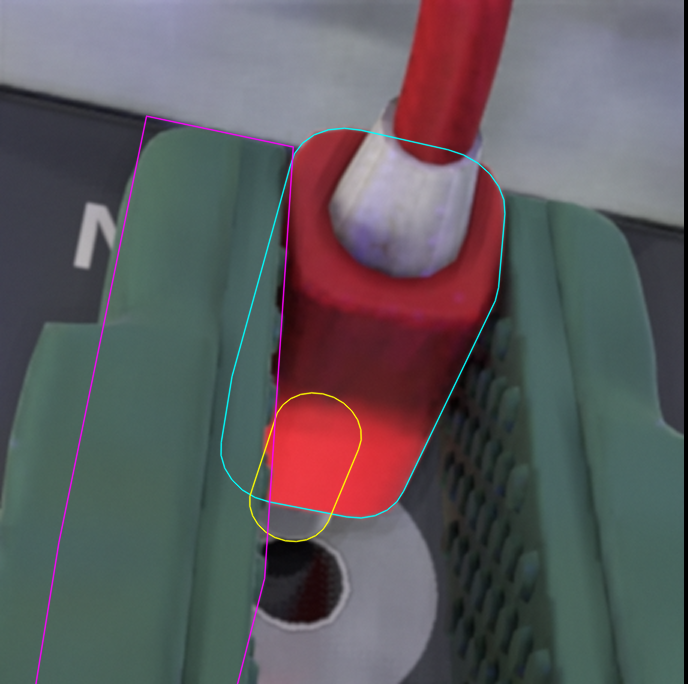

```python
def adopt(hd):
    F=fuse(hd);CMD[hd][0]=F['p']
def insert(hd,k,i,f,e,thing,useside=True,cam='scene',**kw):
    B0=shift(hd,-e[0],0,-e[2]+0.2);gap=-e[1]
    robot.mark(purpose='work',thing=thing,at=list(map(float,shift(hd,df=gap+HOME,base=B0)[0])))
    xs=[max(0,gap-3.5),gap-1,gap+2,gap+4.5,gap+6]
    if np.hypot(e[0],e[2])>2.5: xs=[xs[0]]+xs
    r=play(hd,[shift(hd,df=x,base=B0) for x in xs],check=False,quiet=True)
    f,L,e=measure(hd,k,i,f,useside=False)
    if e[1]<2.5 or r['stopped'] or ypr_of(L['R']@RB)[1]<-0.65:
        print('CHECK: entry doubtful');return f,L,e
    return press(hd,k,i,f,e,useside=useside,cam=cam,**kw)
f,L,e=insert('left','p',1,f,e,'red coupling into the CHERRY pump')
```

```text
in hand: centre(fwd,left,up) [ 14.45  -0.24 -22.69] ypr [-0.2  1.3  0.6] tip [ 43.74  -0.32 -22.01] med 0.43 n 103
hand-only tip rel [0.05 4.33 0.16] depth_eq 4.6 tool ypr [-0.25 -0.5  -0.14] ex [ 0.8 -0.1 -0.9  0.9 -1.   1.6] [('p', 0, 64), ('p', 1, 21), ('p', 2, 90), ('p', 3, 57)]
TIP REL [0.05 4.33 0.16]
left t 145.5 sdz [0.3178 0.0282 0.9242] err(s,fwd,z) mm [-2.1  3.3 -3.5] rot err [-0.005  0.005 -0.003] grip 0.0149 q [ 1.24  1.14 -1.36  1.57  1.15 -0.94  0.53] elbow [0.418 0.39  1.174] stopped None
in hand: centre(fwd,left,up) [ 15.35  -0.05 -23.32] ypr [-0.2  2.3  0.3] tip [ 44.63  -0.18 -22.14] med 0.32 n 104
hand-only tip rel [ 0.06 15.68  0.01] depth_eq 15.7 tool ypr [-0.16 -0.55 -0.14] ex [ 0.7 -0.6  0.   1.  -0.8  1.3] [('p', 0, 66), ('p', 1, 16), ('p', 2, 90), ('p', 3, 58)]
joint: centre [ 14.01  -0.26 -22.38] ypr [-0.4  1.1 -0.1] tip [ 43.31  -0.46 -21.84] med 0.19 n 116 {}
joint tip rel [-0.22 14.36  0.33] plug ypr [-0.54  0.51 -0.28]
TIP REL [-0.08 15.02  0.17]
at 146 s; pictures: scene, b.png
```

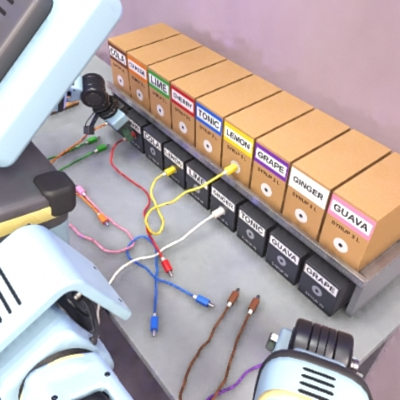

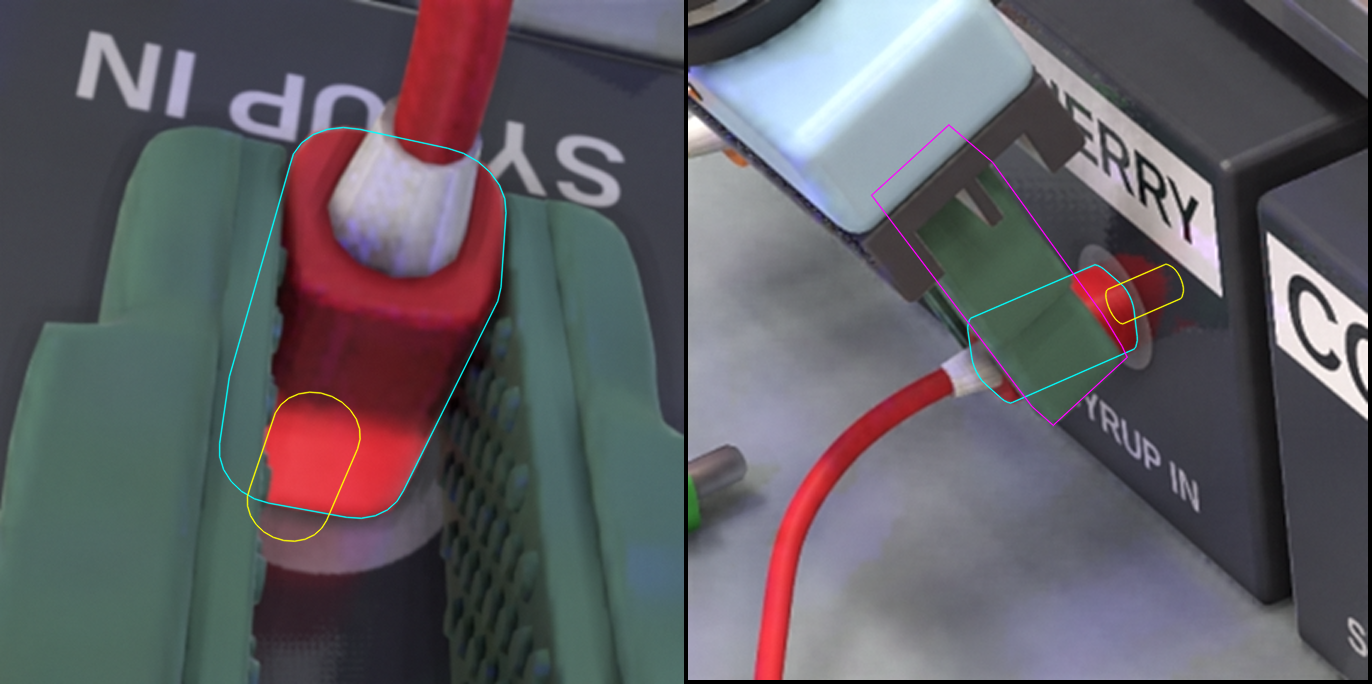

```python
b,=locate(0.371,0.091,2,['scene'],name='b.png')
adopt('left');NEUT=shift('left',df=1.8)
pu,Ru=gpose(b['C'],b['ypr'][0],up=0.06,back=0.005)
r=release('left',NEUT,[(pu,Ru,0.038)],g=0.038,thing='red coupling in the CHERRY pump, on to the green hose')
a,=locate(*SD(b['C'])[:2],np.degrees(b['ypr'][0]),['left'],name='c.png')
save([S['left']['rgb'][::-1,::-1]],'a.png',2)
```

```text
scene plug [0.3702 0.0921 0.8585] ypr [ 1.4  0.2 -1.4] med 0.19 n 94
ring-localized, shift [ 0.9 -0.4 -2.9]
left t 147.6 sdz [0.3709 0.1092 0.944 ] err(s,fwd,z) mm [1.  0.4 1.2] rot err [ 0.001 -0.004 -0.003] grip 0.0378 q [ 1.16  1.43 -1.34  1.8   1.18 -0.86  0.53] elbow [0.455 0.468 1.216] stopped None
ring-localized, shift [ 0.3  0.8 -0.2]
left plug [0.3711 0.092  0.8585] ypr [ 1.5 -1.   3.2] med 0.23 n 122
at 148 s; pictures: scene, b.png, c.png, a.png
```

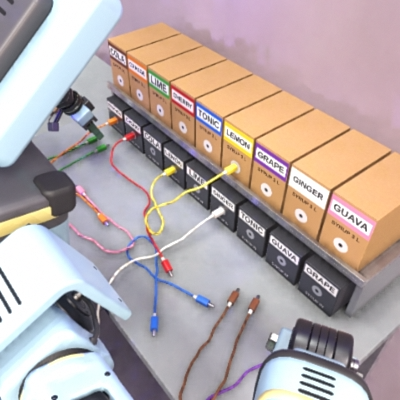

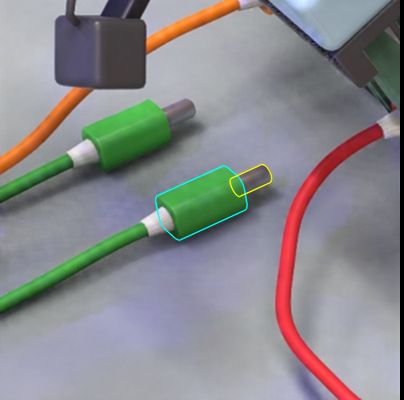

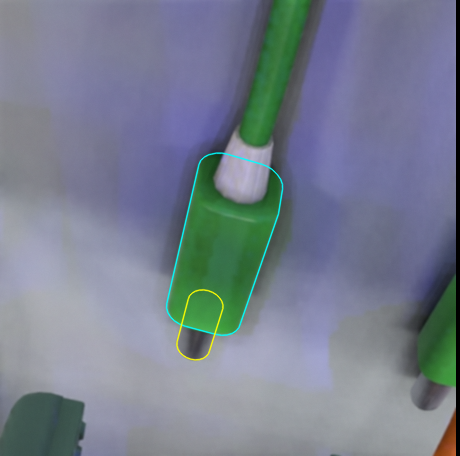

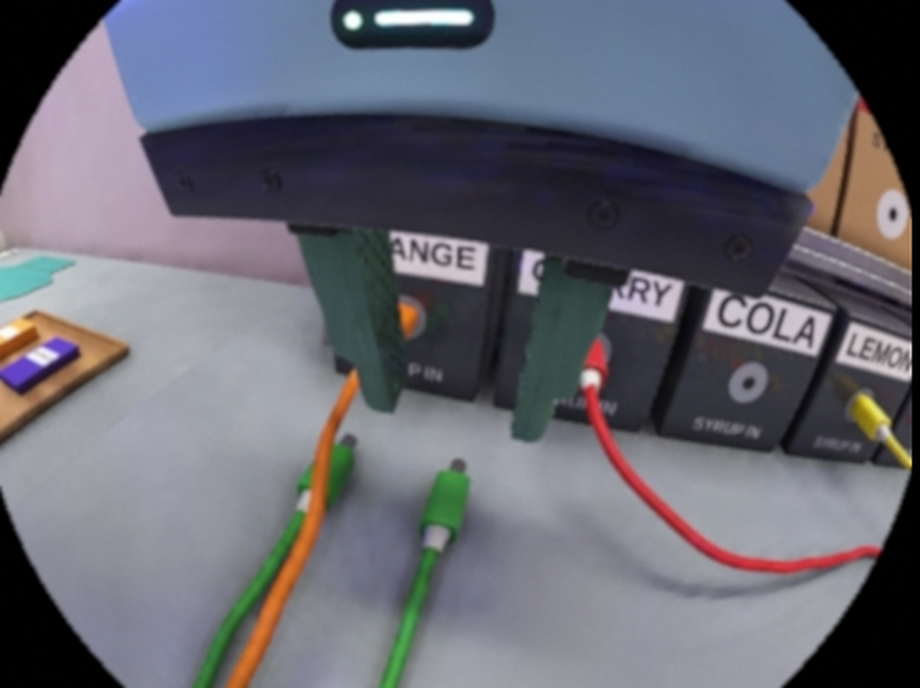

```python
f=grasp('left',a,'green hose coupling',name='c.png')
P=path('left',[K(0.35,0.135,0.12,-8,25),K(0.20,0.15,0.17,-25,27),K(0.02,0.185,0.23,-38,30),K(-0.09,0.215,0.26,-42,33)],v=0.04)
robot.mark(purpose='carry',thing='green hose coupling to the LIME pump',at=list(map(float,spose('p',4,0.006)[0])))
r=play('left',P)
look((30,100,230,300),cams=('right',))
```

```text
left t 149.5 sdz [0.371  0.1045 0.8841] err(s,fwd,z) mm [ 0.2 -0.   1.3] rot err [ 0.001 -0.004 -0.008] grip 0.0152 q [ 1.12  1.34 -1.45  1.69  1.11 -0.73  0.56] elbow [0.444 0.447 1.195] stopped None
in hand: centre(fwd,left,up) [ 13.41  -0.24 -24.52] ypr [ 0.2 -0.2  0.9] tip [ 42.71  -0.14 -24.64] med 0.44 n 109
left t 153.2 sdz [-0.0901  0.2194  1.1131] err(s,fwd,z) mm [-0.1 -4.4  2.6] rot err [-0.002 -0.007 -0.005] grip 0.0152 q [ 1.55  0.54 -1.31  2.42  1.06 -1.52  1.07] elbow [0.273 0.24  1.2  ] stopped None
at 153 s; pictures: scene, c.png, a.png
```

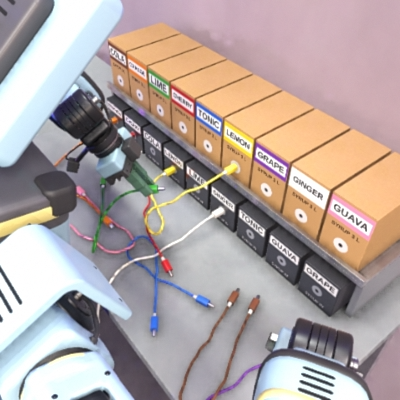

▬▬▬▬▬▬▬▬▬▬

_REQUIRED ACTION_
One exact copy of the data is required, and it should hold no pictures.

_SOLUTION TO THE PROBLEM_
```python
def adopt(hd):
    F=fuse(hd);CMD[hd][0]=F['p']
def insert(hd,k,i,f,e,thing,useside=True,cam='scene',**kw):
    B0=shift(hd,-e[0],0,-e[2]+0.2);gap=-e[1]
    robot.mark(purpose='work',thing=thing,at=list(map(float,shift(hd,df=gap+HOME,base=B0)[0])))
    xs=[max(0,gap-3.5),gap-1,gap+2,gap+4.5,gap+6]
    if np.hypot(e[0],e[2])>2.5: xs=[xs[0]]+xs
    r=play(hd,[shift(hd,df=x,base=B0) for x in xs],check=False,quiet=True)
    f,L,e=measure(hd,k,i,f,useside=False)
    if e[1]<2.5 or r['stopped'] or ypr_of(L['R']@RB)[1]<-0.65:
        print('CHECK: entry doubtful');return f,L,e
    return press(hd,k,i,f,e,useside=useside,cam=cam,**kw)
f,L,e=insert('left','p',1,f,e,'red coupling into the CHERRY pump')
```

```text
in hand: centre(fwd,left,up) [ 14.45  -0.24 -22.69] ypr [-0.2  1.3  0.6] tip [ 43.74  -0.32 -22.01] med 0.43 n 103
hand-only tip rel [0.05 4.33 0.16] depth_eq 4.6 tool ypr [-0.25 -0.5  -0.14] ex [ 0.8 -0.1 -0.9  0.9 -1.   1.6] [('p', 0, 64), ('p', 1, 21), ('p', 2, 90), ('p', 3, 57)]
TIP REL [0.05 4.33 0.16]
left t 145.5 sdz [0.3178 0.0282 0.9242] err(s,fwd,z) mm [-2.1  3.3 -3.5] rot err [-0.005  0.005 -0.003] grip 0.0149 q [ 1.24  1.14 -1.36  1.57  1.15 -0.94  0.53] elbow [0.418 0.39  1.174] stopped None
in hand: centre(fwd,left,up) [ 15.35  -0.05 -23.32] ypr [-0.2  2.3  0.3] tip [ 44.63  -0.18 -22.14] med 0.32 n 104
hand-only tip rel [ 0.06 15.68  0.01] depth_eq 15.7 tool ypr [-0.16 -0.55 -0.14] ex [ 0.7 -0.6  0.   1.  -0.8  1.3] [('p', 0, 66), ('p', 1, 16), ('p', 2, 90), ('p', 3, 58)]
joint: centre [ 14.01  -0.26 -22.38] ypr [-0.4  1.1 -0.1] tip [ 43.31  -0.46 -21.84] med 0.19 n 116 {}
joint tip rel [-0.22 14.36  0.33] plug ypr [-0.54  0.51 -0.28]
TIP REL [-0.08 15.02  0.17]
at 146 s; pictures: scene, b.png
```



```python
b,=locate(0.371,0.091,2,['scene'],name='b.png')
adopt('left');NEUT=shift('left',df=1.8)
pu,Ru=gpose(b['C'],b['ypr'][0],up=0.06,back=0.005)
r=release('left',NEUT,[(pu,Ru,0.038)],g=0.038,thing='red coupling in the CHERRY pump, on to the green hose')
a,=locate(*SD(b['C'])[:2],np.degrees(b['ypr'][0]),['left'],name='c.png')
save([S['left']['rgb'][::-1,::-1]],'a.png',2)
```

```text
scene plug [0.3702 0.0921 0.8585] ypr [ 1.4  0.2 -1.4] med 0.19 n 94
ring-localized, shift [ 0.9 -0.4 -2.9]
left t 147.6 sdz [0.3709 0.1092 0.944 ] err(s,fwd,z) mm [1.  0.4 1.2] rot err [ 0.001 -0.004 -0.003] grip 0.0378 q [ 1.16  1.43 -1.34  1.8   1.18 -0.86  0.53] elbow [0.455 0.468 1.216] stopped None
ring-localized, shift [ 0.3  0.8 -0.2]
left plug [0.3711 0.092  0.8585] ypr [ 1.5 -1.   3.2] med 0.23 n 122
at 148 s; pictures: scene, b.png, c.png, a.png
```





```python
f=grasp('left',a,'green hose coupling',name='c.png')
P=path('left',[K(0.35,0.135,0.12,-8,25),K(0.20,0.15,0.17,-25,27),K(0.02,0.185,0.23,-38,30),K(-0.09,0.215,0.26,-42,33)],v=0.04)
robot.mark(purpose='carry',thing='green hose coupling to the LIME pump',at=list(map(float,spose('p',4,0.006)[0])))
r=play('left',P)
look((30,100,230,300),cams=('right',))
```

```text
left t 149.5 sdz [0.371  0.1045 0.8841] err(s,fwd,z) mm [ 0.2 -0.   1.3] rot err [ 0.001 -0.004 -0.008] grip 0.0152 q [ 1.12  1.34 -1.45  1.69  1.11 -0.73  0.56] elbow [0.444 0.447 1.195] stopped None
in hand: centre(fwd,left,up) [ 13.41  -0.24 -24.52] ypr [ 0.2 -0.2  0.9] tip [ 42.71  -0.14 -24.64] med 0.44 n 109
left t 153.2 sdz [-0.0901  0.2194  1.1131] err(s,fwd,z) mm [-0.1 -4.4  2.6] rot err [-0.002 -0.007 -0.005] grip 0.0152 q [ 1.55  0.54 -1.31  2.42  1.06 -1.52  1.07] elbow [0.273 0.24  1.2  ] stopped None
at 153 s; pictures: scene, c.png, a.png
```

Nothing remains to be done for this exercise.